[From Mobile MoneyAsia blog, 27 April 2013]
Disruptive innovation typically occurs when market outsiders conceive of a service with a radically simplified user experience, offer it at a much lower total cost, and –crucially— incorporate an order-of-magnitude improvement in one key dimension that really matters to the mass market. It’s a good enough service, with a wow factor. Meanwhile, established players engage in a proliferation of features and pricing plans that only appeal to larger, more sophisticated users, who happen to be the customers they listen to more closely. As Clayton Christensen emphasizes in The Innovator’s Dilemma and subsequent writings, the disruptive service is often so basic that established players don’t even see it as competition, giving it plenty of room to grow – until it’s too late.
This plot fits perfectly with the development of mobile money, and especially Safaricom’s M-PESA service in Kenya. Mobile money reduces banking services to a bare-bones store of value and means of payment function, and blows away banks in terms of sheer retail footprint.
It is natural and entirely desirable for mobile money players, once established, to seek to improve and broaden their offering, adding features that appeal to their better customers. This comes at the cost of higher product complexity and, eventually, a more expensive service for ordinary users. They become incumbents, opening the possibility of history repeating itself.
On the complexity point, take a look at the M-PESA menu. You can now send money to a phone number (P2P), pay bills (send money to a corporate), buy airtime (where Safaricom itself is the biller), buy goods (pay a store bill on the spot rather than at the end of the month), withdraw cash (pay a store in return for taking cash rather than goods), and send money to your own bank account (M-Shwari or M-KESHO). The only difference between these is who you are sending money to and why. They are use cases around a basic money transfer capability.
Mobile phone user interfaces have tended to productize the use cases: the menu directly exposes a variety of things you can do, such as the above list. It reminds people of what they can do each time they look at the service phone menu, and advertisements for use cases can incorporate a call-to-action linked to a specific item on the menu.
On the other hand, a user interface built around a product logic has the drawback of appearing to customers like each of these use cases is something new and different, needing to be explored and understood separately. Menus first get long, then nested, eventually burying the lesser known use cases. Service categories and names seem increasingly arbitrary and confusing in customers’ minds. Menus need to be updated frequently to fit new services in, disrupting customers’ sense of familiarity with the service. All this can constitute a barrier to customer experimentation: many people will stick to what they know (largely, P2P) and ignore the rest.

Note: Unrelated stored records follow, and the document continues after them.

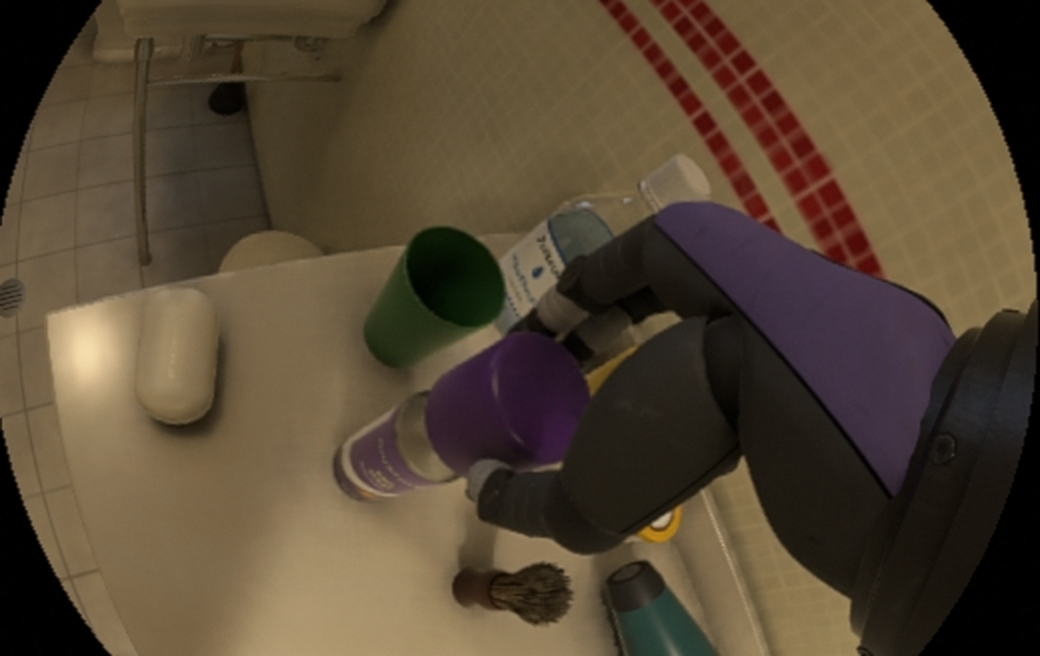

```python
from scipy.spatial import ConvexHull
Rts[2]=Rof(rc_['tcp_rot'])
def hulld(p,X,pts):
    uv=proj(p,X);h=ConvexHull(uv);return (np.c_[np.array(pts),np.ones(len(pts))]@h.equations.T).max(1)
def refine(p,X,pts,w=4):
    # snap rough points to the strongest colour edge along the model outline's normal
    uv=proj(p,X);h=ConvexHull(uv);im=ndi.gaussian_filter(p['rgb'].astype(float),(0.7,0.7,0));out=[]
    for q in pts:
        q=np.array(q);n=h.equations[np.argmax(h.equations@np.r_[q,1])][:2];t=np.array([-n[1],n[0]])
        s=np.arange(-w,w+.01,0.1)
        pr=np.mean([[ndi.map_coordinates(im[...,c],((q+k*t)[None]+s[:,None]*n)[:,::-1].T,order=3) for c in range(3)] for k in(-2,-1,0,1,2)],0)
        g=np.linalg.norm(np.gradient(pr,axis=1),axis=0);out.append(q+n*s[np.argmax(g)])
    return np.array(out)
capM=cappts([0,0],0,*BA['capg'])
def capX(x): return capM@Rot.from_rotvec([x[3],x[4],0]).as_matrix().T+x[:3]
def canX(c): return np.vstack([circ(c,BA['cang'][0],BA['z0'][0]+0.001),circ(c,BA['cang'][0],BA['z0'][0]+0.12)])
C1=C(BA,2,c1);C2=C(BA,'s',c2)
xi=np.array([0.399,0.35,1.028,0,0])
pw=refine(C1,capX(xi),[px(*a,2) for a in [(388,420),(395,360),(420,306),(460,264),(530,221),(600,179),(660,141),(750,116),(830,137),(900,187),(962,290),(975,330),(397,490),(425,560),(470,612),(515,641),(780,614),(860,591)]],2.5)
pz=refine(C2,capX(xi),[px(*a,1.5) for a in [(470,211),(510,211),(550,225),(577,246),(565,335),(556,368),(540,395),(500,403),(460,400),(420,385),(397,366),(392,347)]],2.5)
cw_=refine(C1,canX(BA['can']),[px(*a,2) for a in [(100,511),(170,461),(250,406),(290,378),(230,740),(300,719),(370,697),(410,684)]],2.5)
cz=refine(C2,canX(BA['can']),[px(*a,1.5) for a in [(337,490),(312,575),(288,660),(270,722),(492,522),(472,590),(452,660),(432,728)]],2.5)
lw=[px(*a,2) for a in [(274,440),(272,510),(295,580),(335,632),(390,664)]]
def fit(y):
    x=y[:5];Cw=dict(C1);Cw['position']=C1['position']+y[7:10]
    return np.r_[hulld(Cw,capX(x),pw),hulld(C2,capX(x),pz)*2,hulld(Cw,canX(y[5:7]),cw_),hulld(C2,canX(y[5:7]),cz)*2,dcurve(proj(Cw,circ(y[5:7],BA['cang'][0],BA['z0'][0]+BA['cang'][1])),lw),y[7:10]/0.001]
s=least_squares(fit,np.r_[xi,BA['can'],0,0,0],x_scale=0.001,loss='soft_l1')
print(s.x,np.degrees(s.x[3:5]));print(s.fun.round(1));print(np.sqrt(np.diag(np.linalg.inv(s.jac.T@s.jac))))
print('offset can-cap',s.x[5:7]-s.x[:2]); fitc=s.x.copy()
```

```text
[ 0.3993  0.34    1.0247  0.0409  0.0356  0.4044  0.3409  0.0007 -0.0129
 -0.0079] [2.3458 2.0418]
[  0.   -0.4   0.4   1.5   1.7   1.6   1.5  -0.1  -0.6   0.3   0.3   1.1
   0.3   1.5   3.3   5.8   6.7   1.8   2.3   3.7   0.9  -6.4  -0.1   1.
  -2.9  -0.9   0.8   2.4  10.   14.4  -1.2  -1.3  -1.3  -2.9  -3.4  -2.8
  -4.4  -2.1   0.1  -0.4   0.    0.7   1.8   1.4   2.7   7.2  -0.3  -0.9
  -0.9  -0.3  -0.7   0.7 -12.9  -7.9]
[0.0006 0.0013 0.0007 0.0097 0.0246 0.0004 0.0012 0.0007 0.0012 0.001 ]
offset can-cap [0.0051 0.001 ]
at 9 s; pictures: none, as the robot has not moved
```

An alternative is for the phone menu to expose the basic functions rather than the use cases of the service. Let’s call them send money, get money and view balance. Undersend money, to identify the recipient you could enter indistinctly a phone number, a biller or merchant code, an agent code, a bank account number – or you can access a menu of pre-defined destinations (your own bank account number, frequent billers, buying airtime from the operator, etc.) In all cases you are then asked to enter the value of the transaction, and an optional description for the transaction. How the latter is precisely worded might differ based on who you are sending money to: it might say ‘your purpose’ for basic P2P, cash withdrawal, or transfer to your own bank account; ‘your account number’ for bill payment; ‘for which phone’ for airtime purchase; etc. Having captured these three standards bits of information, the user interface then displays the full intended transaction, including the applicable charge (since different amounts and use cases might incur different charges), and asks the customer to confirm it by typing in his or her PIN.
With this approach, the phone menu remains simple, short and stable. Two steps in the menu protocol are skipped (selecting the service, and confirming the transaction which we have combined with entering the PIN), making transactions faster. Because there is only one send money option and all transaction types work the same way, customers feel they have to learn the mechanics of sending money only once. Different use cases can still be advertised, but they would be promoted as one more reason to send money rather a new service that needs to be discovered and understood separately.
Similarly, the get money function would offer a standard way of getting electronic money from various sources, and could conceivably incorporate a loan feature (i.e. get money from the provider, as with M-Shwari), pulling money from your own bank account, and possibly requesting a cash deposit from the agent (which would achieve electronic rather than offline authentication of the depositor, thereby eliminating the risk of P2P bypass and improving KYC compliance).
When you want to promote many diverse use cases, should you differentiate them into products through the user interface (like an á la carte menu in a restaurant) at the risk of creating overly long menus, or should you consolidate them into a minimum set of distinct functionalities (like in a Swiss army knife) at the risk of not expressing the use cases explicitly? The question is ultimately an empirical one: which one will stimulate more usage? I am not sure what the right answer is, but I do think it’s worth asking. I don’t get the sense that this has been given due attention either by operators (who are merely replicating established formulas) or researchers.
The user interface logic needs to be looked at with a long-term perspective, since mobile money use cases and functionalities can be expected to grow quite substantially, and legacy practices will become more and more of a burden with time and success. (Do you remember when your operating system fit in a floppy disk?) Mobile money operators need to give serious thought to how to future-proof their user interface strategy.